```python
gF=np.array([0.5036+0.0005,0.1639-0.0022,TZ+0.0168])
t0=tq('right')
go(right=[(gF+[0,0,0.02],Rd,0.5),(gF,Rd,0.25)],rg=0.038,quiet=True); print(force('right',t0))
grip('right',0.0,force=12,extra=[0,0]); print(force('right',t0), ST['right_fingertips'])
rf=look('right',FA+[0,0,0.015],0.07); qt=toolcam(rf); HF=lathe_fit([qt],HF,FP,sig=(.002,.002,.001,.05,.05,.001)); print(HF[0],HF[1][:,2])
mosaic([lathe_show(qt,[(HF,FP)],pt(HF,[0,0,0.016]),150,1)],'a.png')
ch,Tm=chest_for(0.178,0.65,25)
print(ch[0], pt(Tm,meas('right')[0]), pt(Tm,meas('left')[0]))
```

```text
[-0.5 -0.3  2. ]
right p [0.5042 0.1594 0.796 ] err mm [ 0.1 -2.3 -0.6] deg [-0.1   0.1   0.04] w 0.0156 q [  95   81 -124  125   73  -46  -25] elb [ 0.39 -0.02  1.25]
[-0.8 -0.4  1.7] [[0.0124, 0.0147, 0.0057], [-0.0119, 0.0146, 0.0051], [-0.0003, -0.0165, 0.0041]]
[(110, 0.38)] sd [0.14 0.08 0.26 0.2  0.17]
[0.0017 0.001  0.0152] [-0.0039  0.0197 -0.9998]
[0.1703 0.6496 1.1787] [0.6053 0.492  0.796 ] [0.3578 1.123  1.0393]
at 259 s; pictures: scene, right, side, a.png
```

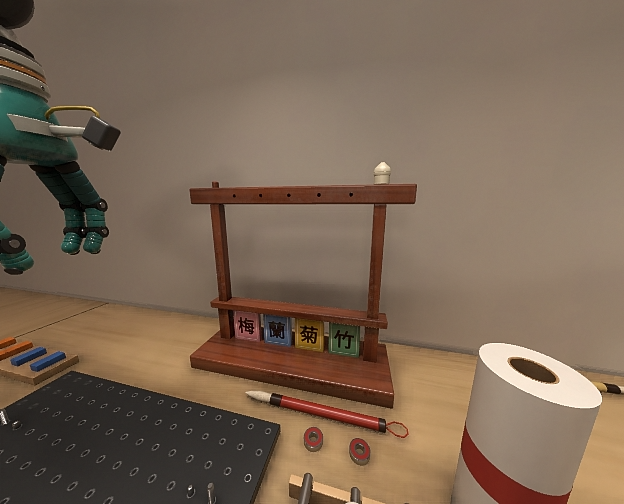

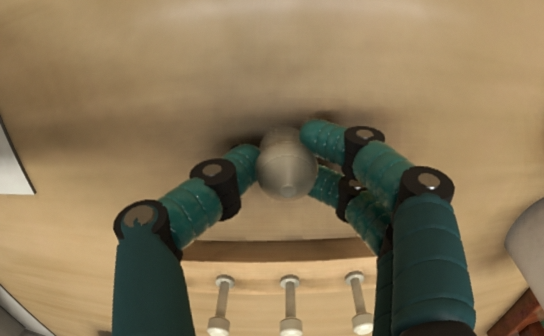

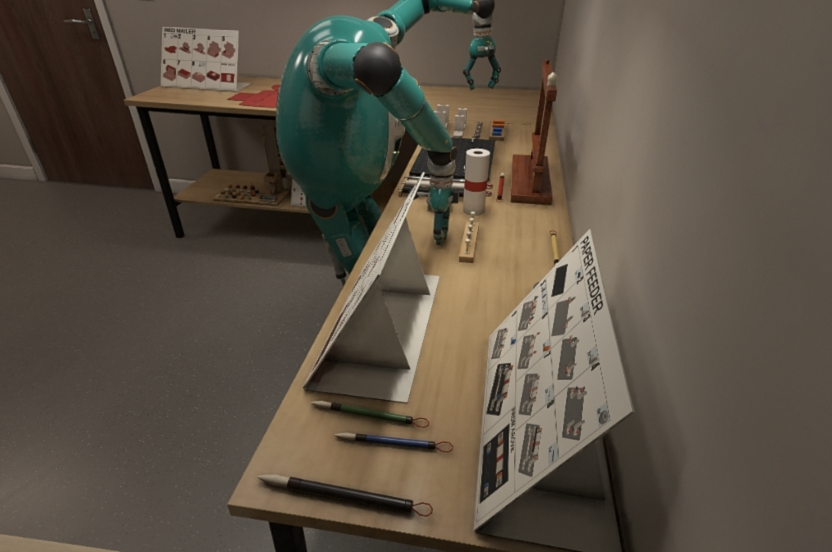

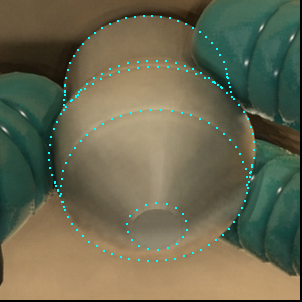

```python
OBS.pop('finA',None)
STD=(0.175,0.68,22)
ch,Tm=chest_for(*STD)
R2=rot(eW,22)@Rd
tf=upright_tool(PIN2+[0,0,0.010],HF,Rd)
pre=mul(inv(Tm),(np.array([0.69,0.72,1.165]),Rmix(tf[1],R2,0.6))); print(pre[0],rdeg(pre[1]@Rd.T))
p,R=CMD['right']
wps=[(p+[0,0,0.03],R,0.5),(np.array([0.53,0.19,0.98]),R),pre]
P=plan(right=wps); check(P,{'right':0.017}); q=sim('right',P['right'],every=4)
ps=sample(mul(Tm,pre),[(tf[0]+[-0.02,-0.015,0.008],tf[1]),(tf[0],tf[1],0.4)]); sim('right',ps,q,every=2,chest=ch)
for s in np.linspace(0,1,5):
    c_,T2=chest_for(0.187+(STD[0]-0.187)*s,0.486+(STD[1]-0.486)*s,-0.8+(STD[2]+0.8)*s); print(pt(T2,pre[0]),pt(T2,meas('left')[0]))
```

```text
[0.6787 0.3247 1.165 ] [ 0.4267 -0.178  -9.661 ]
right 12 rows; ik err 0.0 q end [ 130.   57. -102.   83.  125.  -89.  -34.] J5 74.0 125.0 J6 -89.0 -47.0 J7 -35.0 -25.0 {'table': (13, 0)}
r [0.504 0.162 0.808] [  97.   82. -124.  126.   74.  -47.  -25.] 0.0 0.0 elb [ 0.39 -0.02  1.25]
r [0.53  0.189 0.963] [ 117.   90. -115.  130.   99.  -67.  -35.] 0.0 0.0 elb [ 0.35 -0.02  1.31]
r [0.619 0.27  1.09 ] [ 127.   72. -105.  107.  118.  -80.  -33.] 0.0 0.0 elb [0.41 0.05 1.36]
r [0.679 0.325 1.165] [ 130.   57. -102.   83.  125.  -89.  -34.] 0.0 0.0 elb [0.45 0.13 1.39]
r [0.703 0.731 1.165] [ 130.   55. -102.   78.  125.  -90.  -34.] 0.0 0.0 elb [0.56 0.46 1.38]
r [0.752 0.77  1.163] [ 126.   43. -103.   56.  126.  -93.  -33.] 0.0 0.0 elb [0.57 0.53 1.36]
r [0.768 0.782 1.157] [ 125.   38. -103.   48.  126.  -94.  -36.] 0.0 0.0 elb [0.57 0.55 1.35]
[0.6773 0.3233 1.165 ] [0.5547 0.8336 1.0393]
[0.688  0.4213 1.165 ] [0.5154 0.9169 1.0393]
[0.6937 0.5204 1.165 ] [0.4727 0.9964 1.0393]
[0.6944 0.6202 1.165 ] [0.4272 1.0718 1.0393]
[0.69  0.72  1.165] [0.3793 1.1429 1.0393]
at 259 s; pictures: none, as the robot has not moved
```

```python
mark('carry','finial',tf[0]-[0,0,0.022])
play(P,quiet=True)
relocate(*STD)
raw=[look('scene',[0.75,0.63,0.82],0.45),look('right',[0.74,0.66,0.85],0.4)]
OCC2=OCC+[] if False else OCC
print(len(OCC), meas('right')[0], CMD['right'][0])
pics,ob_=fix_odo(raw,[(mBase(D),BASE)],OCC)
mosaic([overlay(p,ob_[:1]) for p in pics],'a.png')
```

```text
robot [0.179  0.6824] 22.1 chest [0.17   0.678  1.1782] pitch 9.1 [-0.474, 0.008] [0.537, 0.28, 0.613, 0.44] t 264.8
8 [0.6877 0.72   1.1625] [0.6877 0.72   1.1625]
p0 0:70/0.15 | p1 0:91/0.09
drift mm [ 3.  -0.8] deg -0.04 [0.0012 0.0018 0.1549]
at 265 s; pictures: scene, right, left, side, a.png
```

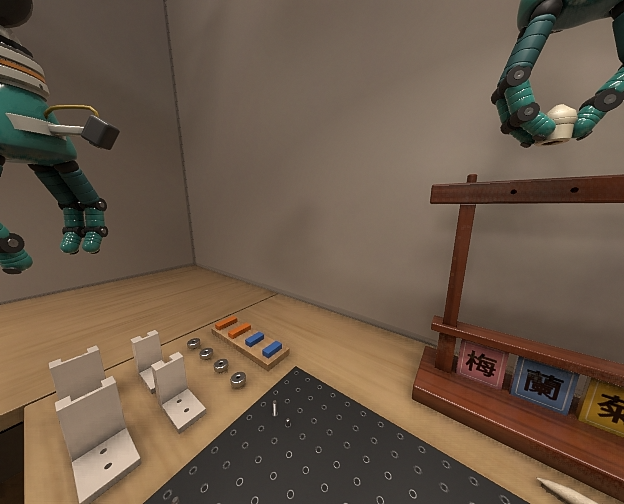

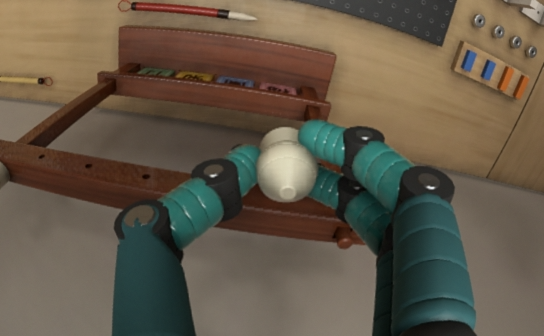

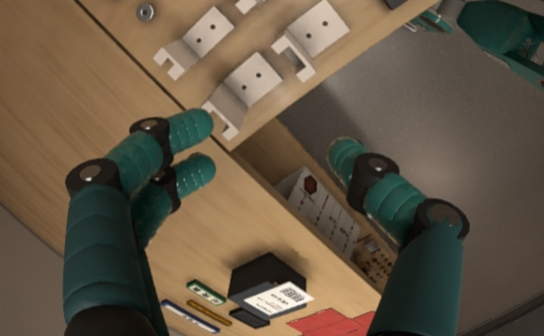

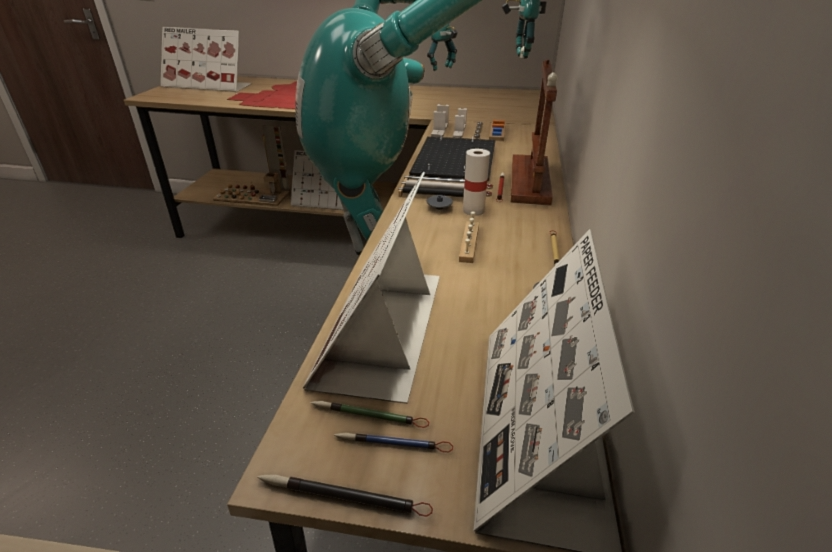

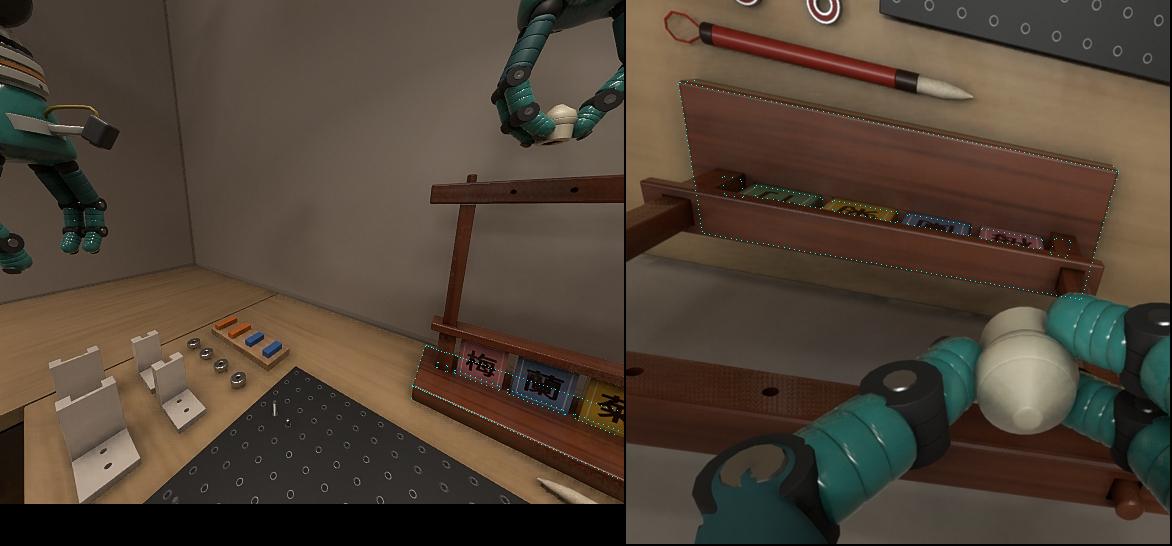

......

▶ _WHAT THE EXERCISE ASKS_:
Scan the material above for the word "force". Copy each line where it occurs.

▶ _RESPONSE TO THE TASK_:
go(right=[(gF+[0,0,0.02],Rd,0.5),(gF,Rd,0.25)],rg=0.038,quiet=True); print(force('right',t0))
grip('right',0.0,force=12,extra=[0,0]); print(force('right',t0), ST['right_fingertips'])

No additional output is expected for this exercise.